Current estimated world population: 6,446,131,400 folks.

Therefore, per day, our sum output: 3,898,620,270,700,000 human thoughts.

And so here appears another night inside another ream of what. With or without your will, it waddles on. The more you try to stop, the more it’s screaming. Each night, we work our way toward a sleeping’s pausing hole. By the time I’ve found a comfort space inside the restart of my fidget, I’ll likely have been tossing for eight to eighteen minutes, maybe longer, though I don’t want to check the clock again, as that would reset the mode another time, and in seeing what I’ve seen I might find it’s indeed even longer and in not looking I can imagine it’s been hardly any time at all, though every minute sometimes seems ten minutes and sitting up will lose the progress I’ve made inside my skin, and if I have not begun to annoy her in the bed beside me in her own sleeping then moving more will surely do it and then I’ve inflicted my stupid night parade on her, and maybe I have already, I must, I at the very least have begun to worry that I have, and what replication of this shitstorm in another body might birth from mine and therein spread in magnet systems, infecting her not only with private complications, but so too in reflection against my own, a teeming network that in the worst modes can infect a whole home’s air and emotional operation within, and in the cleanest maybe just be something more for me to spin and shit around with overanalyzing every inch, so I begin trying to limit my reactions to the ways I have not situated myself rightly in the meantime, and I begin to try to force myself to calm, to demand the calm this time by truly calming, becoming flatter, letting the air out of my mind, my body this time truly centered in a sinking and no sirens, but most often I am not in the correct position, and the longer I wait trying to be calm the less calm I am. Some nights it is better then to get out of the bed and walk around as if the day is there and let the selves sit and think of other words.
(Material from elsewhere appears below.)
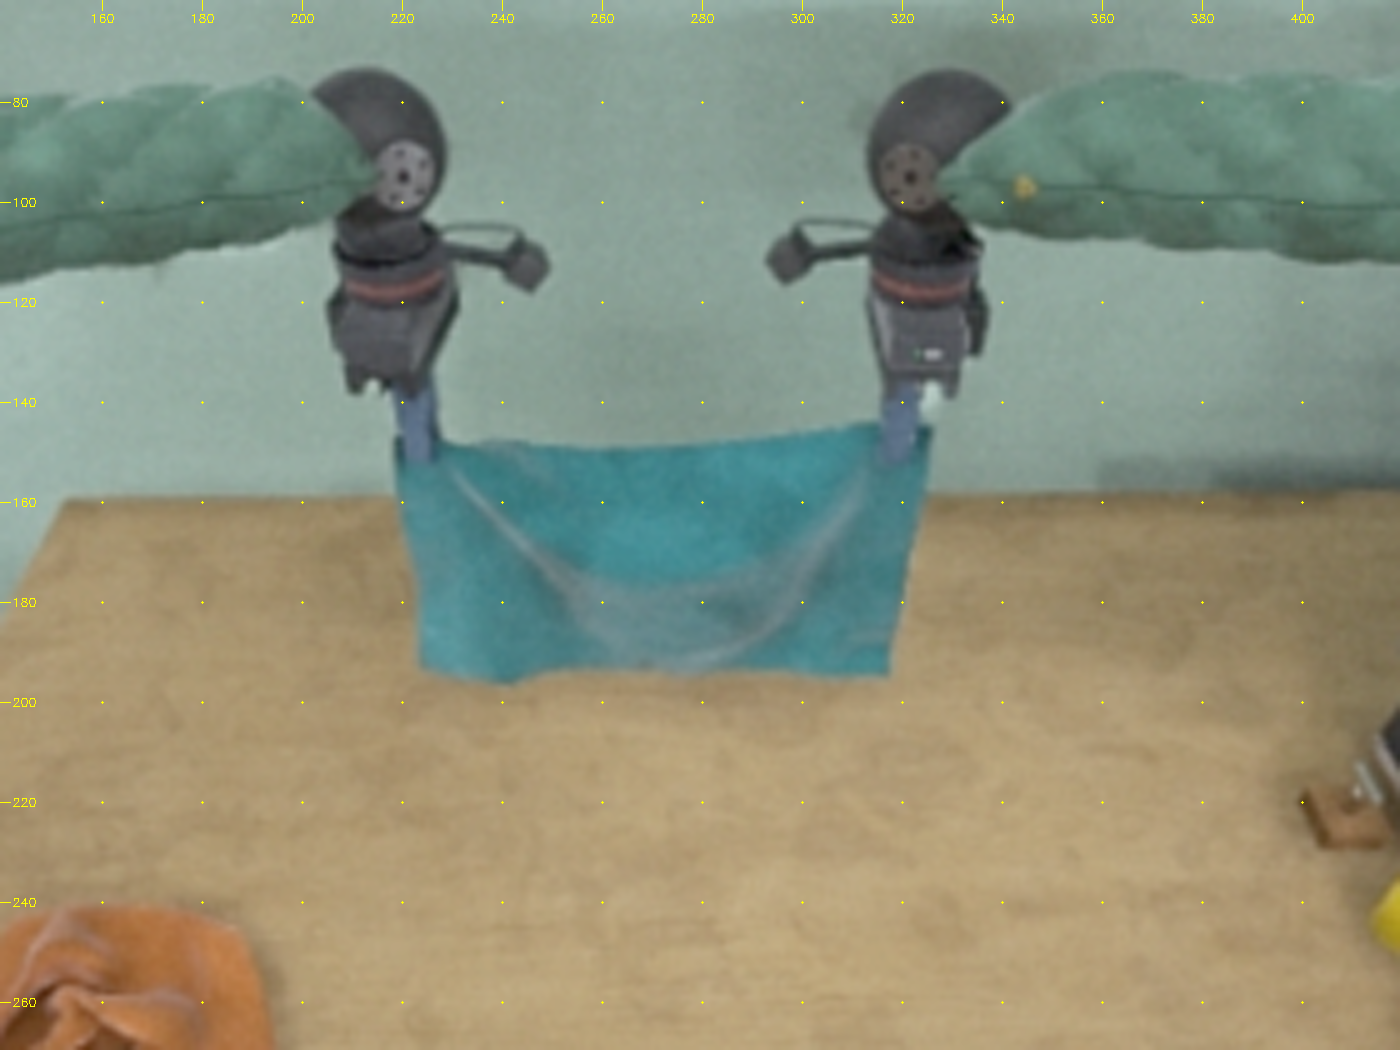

At certain times throughout the day, inside the stilling, that warm hand of the sleepmode coming up from in my mud, I might lie down on a sofa or a floor and fall into the blank without even nodding. It strikes sometimes as if infected, in a cloud. Even during my worst periods of evening insomnia, there are times I could fall into modes or against certain surfaces and go out in the loud light of the day, sleeping instantaneously, hard and with total absence, for several hours, sleeping the sleep of underground, waking later in the room in just as quick an instant, thinking nothing, disremembered of how I ever fell into such a perfect hole. This phenomenon is common — the texture of cartoon. In the 1953 Disney film How to Sleep, man-dog Goofy finds himself nodding out everywhere — work, while walking — excerpt when in his bed, causing him to lose his job and dream while waking.57 In his diaries, Andy Warhol mentions nodding off in the bathtub while in his bed he cannot sleep — the water, in some way, like a second body enveloping the skin sacs and the spine — a rewinder — the unconscious threat of accidental death from perhaps slipping underneath the warming lip. In the same breath, in that flat tone, Warhol mentions rereading a passage in a book where Jackson Pollock rams himself and his lover dead in their car into a tree. Warhol’s creative body’s apparatus in the same way lurks restlessly, somnambulating shut off, operated by appendages of no definite will, creating replication of a nothing in which human error leaks and is smeared over and is still there and never not alive despite its tacit, intentionally reflective sphere — each hour gloaming in the presence of the nothing, another contribution to the orb of light and sounds and hours pulling on the body from the outside by simply being, gathering around the blip. Even in full-on seeming waking, the body wants constantly to see blank: the average person blinks 17,000 to 22,000 times per day, each blink lasting 300 to 400 milliseconds, which means, on average, we spend nearly 114 minutes of each day unseeing and awake — a black rind over variation of the daily light, a lidless partition, undreamed.